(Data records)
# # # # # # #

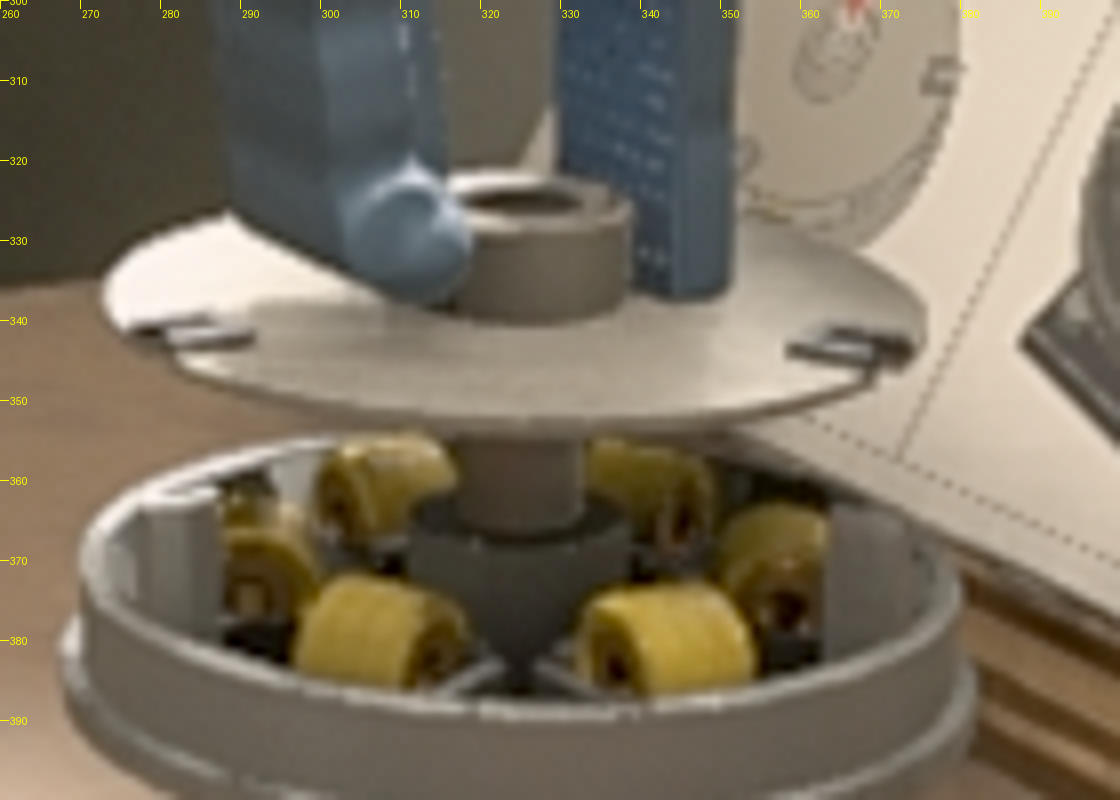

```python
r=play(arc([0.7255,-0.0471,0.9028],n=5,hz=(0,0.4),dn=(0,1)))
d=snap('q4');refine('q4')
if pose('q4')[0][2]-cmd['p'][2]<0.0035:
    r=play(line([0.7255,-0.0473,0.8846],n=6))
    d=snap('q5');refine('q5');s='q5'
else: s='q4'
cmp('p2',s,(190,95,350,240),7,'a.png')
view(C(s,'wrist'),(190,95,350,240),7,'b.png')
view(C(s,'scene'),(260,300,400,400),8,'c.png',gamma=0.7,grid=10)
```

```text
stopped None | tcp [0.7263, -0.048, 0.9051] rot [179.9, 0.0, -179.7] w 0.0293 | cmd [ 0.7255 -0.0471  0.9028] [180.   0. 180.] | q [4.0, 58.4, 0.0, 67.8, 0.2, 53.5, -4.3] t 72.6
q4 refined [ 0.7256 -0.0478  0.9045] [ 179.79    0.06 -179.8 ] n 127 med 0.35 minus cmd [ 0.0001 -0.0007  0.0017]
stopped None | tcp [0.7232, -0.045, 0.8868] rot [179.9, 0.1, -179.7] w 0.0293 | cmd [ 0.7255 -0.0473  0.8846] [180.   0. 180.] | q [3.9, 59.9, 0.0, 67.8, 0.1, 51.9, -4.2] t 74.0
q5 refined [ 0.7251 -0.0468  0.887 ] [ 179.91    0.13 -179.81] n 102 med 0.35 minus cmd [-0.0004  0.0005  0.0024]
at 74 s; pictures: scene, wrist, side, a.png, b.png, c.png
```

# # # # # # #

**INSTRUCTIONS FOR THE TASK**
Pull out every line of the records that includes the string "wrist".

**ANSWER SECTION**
view(C(s,'wrist'),(190,95,350,240),7,'b.png')
at 74 s; pictures: scene, wrist, side, a.png, b.png, c.png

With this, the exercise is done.